LAS COSAS Y SUS NOMBRES  NOMINA RERUM                                    Mariano Arnal

PANFLETO 

Es un anglicismo calcado de pamphlet, palabra con la que se denomina el tratado o ensayo corto sobre un tema de actualidad controvertido. Esta palabra entró en nuestra lengua como nombre despectivo de los tratados doctrinales breves, por lo general políticos, que se dedican más que a defender una doctrina, a atacar a otra, usando de preferencia el sarcasmo, la ridiculización del contrario y hasta el insulto personal. Los primeros que lucieron el nombre de panfletistas lo llevaron con honor, pues no tenía esas connotaciones negativas. Pero pronto se encontró que ese pequeño formato (siempre por debajo de las 80 páginas) tenía mucha salida y se empleó para las guerras políticas e ideológicas más sucias. De ahí que para nosotros tenga tan mal nombre el panfleto. 

Según el Webster`s esta palabra proviene del diminutivo de Pámphilus, que sería Pamphiletus y por la caída de esa i en posición tan débil quedaría en Pamphletus. Es bastante verosímil esta etimología, puesto que remite a una comedia del siglo XII, el Liber Pámphili, más conocido como Pámphilus de amore, un clásico de la edad media, escrito en latín, en el que se inspiraron el Libro de buen Amor del Arcipreste de Hita (calcó las estrofas 580 a 891 del Pámphilus) y la Celestina, que copia el argumento del enamorado que recurre a una alcahueta para que le allane el camino hacia la amada. El protagonista de esta comedia es Pánfilo, un tonto bobalicón que se convirtió en paradigma de la ingenuidad. Por eso hasta hoy se sigue llamando pánfilo al que se deja engañar fácilmente. 

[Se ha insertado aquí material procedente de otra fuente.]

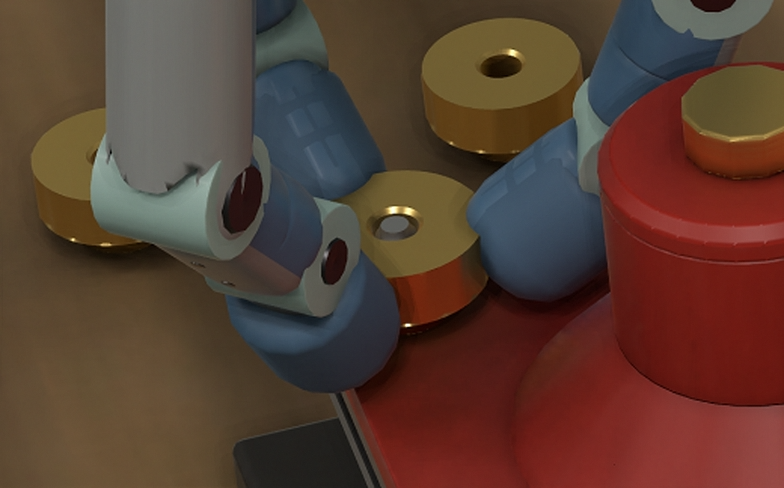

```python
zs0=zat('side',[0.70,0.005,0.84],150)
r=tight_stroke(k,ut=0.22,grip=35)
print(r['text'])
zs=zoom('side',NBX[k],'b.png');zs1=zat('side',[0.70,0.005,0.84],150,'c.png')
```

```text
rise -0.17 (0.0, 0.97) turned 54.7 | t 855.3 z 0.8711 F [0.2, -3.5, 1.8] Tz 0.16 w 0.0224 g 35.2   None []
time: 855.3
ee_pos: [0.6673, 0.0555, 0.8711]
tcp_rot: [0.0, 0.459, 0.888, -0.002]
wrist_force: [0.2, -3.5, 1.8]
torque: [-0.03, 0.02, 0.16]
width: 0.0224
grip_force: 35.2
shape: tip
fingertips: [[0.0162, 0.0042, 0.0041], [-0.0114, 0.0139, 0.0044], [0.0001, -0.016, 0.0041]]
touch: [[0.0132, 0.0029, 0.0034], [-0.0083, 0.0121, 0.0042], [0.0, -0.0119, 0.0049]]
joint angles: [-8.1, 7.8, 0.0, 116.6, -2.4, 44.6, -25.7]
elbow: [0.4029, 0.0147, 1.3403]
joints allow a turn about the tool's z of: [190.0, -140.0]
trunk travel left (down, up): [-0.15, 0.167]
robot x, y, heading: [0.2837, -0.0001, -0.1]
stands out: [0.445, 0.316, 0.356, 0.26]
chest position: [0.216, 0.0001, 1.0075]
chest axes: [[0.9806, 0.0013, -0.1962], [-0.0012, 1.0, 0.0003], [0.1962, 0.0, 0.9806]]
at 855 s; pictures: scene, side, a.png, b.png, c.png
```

Pánfilo, a, se llama al lento, pausado, al que se mueve con desidia, al tonto, al cándido, al incauto. También se dio el nombre de pánfilo a un juego de burla, consistente en apagar una vela al tiempo que se pronuncia “pánfilo” y a un juego de cartas. En Argentina se forjó el término panfiloquio, quia para referirse al tonto y necio, al que dice pamplinas o hace tonterías. El nombre griego, nobilísimo si no estuviese tan desacreditado por la comedia, pone ya sobre la pista: es realmente de esos que marcan al que lo lleva. PanjiloV (pánfilos) está compuesto por pan (pan) =todo y jiloV (fílos) =amante, que vendría a ser el que lo ama todo, el que vive enamorado y encantado de todo, el que todo le parece bien.  

Esa es la materia prima del panfleto, la seguridad de que el destinatario es un pánfilo, bobalicón que se chupa el dedo. De ahí que el panfleto además de ser un insulto explícito para aquel o aquellos contra quienes va dirigido, es también un insulto implícito (y no por ello menos ofensivo) para aquellos a quienes va dirigido, a quienes se pretende adoctrinar. 

Lamentablemente está de moda la comunicación panfletaria, el modo propio de la agitación. Un panfleto auténtico de unas decenas de páginas aún sería una bendición. Pero los políticos han acostumbrado al público a economizar ideas y palabras, y han llegado a la mínima expresión comunicativa: la del rosario de lugares comunes o la más sintética aún del eslogan. Un insulto a la inteligencia.